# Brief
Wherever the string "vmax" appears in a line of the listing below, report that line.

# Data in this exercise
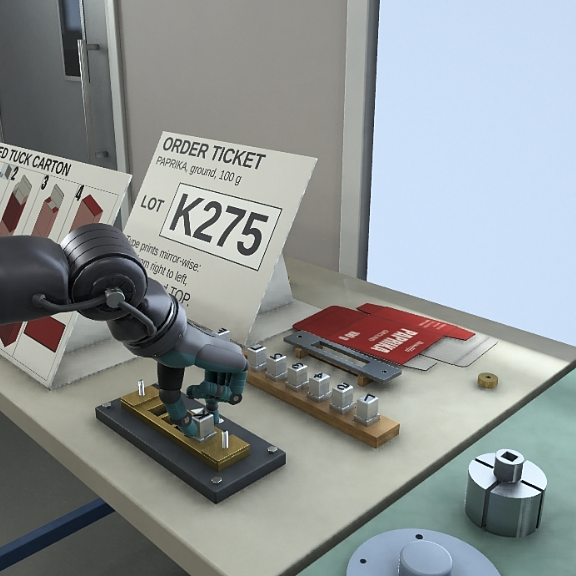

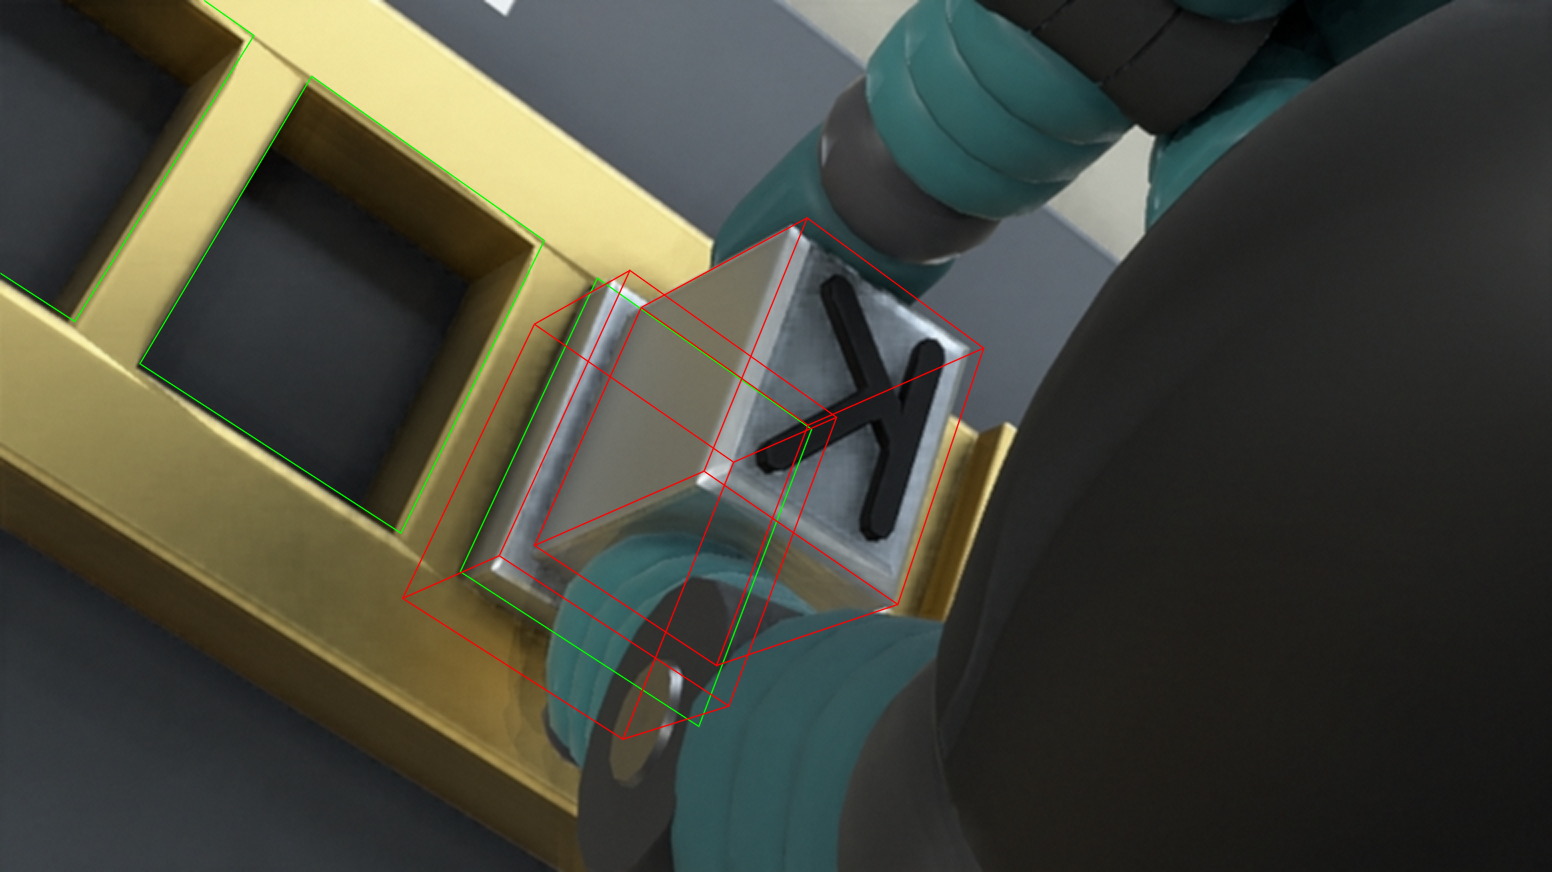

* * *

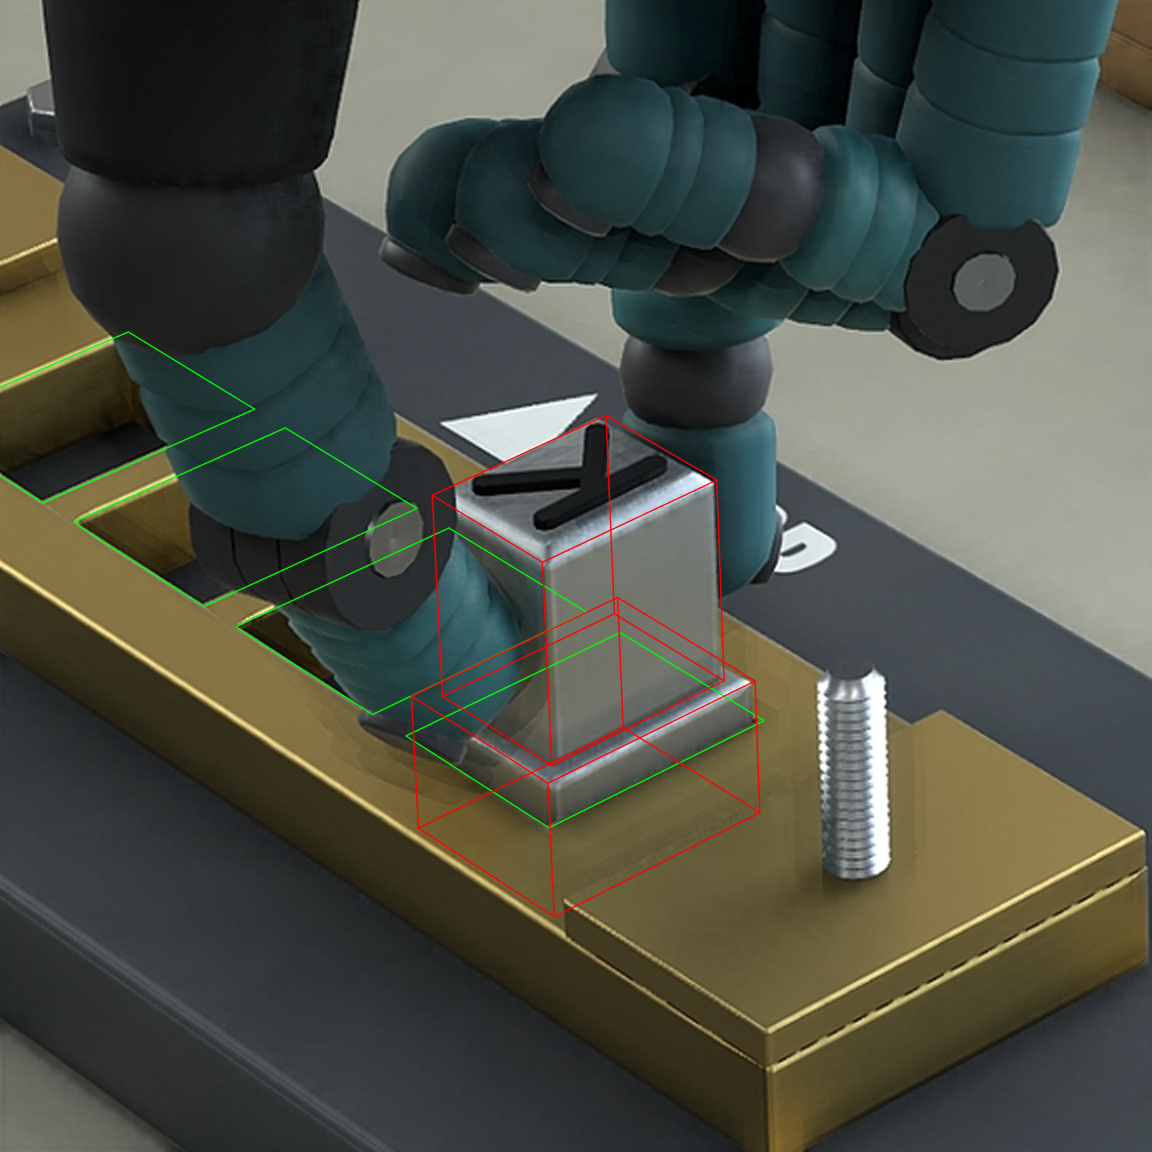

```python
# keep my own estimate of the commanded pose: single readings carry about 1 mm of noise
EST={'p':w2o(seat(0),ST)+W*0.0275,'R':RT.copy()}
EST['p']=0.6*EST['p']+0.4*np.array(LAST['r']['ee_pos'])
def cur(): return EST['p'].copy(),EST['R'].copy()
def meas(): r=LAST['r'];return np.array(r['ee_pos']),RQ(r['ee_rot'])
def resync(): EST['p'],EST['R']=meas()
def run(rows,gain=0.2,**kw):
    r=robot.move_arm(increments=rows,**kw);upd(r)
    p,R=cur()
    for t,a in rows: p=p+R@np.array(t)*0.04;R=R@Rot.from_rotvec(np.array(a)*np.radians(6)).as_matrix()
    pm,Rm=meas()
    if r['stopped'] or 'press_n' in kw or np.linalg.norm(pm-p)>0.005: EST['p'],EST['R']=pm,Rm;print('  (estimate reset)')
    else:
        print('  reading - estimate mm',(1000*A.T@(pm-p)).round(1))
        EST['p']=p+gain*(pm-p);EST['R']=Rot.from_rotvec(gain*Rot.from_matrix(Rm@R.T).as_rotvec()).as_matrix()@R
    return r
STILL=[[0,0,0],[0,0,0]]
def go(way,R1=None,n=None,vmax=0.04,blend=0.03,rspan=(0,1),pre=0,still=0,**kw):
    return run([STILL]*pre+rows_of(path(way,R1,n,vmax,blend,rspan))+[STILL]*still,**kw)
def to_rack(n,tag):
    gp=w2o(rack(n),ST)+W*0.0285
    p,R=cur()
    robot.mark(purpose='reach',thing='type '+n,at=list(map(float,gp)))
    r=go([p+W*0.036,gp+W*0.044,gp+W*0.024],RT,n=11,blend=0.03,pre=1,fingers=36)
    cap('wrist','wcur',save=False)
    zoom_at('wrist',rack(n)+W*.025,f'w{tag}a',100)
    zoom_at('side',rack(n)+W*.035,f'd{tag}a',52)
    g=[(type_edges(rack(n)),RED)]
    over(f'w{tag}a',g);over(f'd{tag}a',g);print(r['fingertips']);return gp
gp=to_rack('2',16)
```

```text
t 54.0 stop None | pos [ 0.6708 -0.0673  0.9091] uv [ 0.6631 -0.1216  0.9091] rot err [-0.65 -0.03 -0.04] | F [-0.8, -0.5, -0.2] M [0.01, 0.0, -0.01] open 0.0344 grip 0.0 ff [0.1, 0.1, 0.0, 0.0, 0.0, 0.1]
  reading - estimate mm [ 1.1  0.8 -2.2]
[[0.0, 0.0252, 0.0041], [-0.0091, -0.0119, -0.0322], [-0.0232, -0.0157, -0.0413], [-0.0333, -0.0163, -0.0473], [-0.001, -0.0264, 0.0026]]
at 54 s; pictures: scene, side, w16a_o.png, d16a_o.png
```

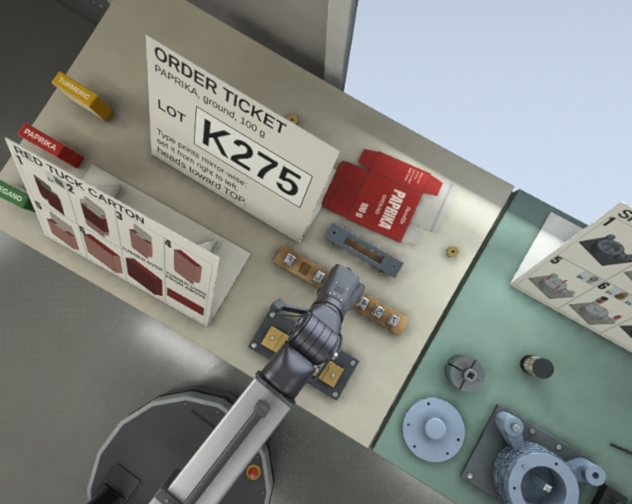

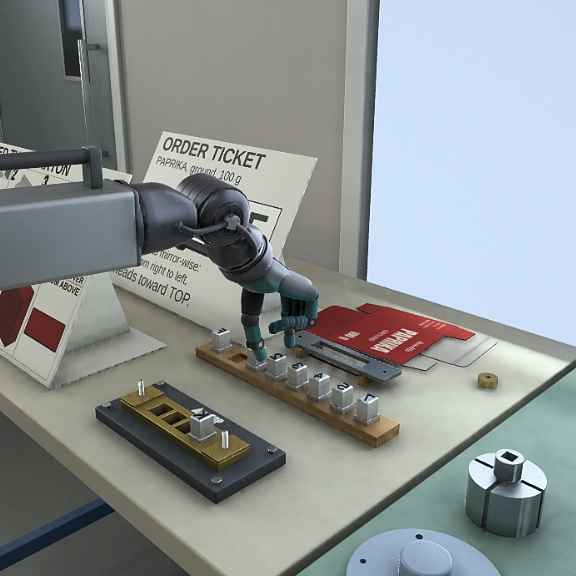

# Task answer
def go(way,R1=None,n=None,vmax=0.04,blend=0.03,rspan=(0,1),pre=0,still=0,**kw):
    return run([STILL]*pre+rows_of(path(way,R1,n,vmax,blend,rspan))+[STILL]*still,**kw)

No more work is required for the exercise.